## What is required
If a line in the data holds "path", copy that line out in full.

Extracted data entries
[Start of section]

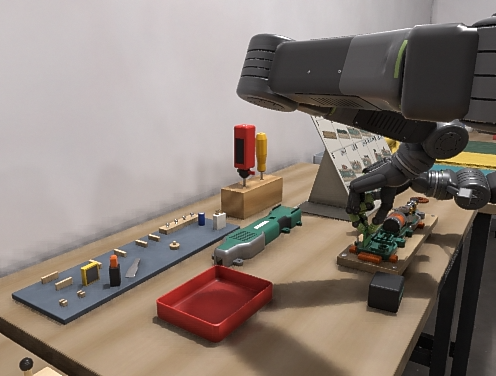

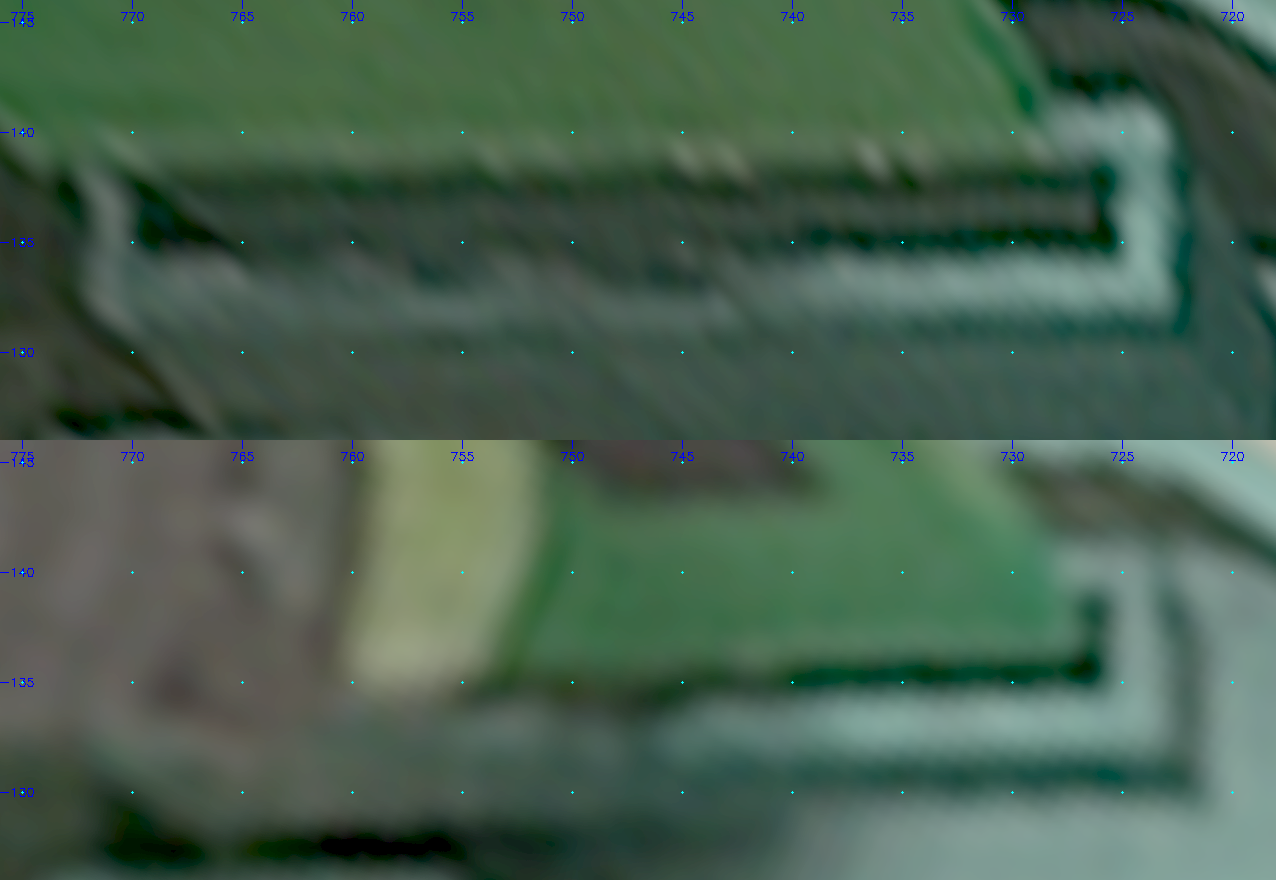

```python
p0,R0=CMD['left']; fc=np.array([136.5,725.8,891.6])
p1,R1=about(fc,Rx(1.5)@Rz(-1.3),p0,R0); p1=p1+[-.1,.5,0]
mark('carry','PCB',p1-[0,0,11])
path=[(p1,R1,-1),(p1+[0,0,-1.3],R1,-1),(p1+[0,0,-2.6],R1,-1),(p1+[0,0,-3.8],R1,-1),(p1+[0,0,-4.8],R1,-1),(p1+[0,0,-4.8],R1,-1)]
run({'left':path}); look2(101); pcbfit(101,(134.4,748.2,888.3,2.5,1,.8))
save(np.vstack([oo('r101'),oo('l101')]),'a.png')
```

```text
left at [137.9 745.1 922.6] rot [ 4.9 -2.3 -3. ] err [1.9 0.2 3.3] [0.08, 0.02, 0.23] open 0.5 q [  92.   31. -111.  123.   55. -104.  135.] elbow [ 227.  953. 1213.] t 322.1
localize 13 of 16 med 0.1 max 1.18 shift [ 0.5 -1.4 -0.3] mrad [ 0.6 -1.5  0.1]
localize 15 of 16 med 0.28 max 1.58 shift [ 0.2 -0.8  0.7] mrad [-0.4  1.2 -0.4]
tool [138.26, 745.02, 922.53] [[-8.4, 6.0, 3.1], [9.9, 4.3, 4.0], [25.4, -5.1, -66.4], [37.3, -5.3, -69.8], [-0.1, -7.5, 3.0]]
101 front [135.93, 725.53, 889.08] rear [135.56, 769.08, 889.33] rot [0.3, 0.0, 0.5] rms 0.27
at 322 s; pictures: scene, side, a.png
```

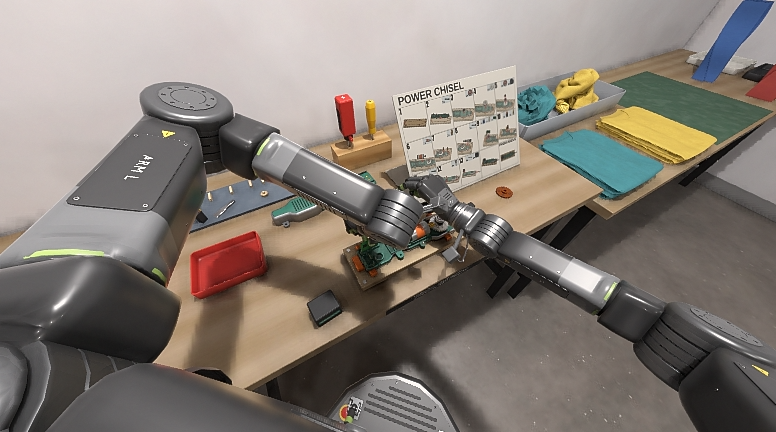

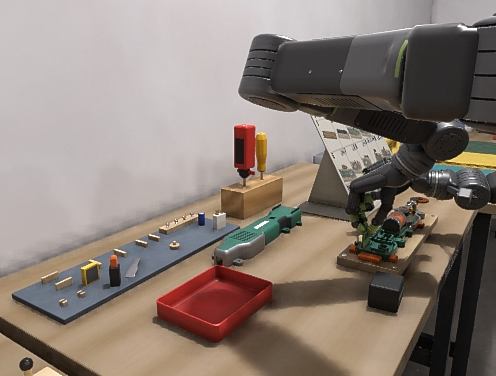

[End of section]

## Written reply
path=[(p1,R1,-1),(p1+[0,0,-1.3],R1,-1),(p1+[0,0,-2.6],R1,-1),(p1+[0,0,-3.8],R1,-1),(p1+[0,0,-4.8],R1,-1),(p1+[0,0,-4.8],R1,-1)]
run({'left':path}); look2(101); pcbfit(101,(134.4,748.2,888.3,2.5,1,.8))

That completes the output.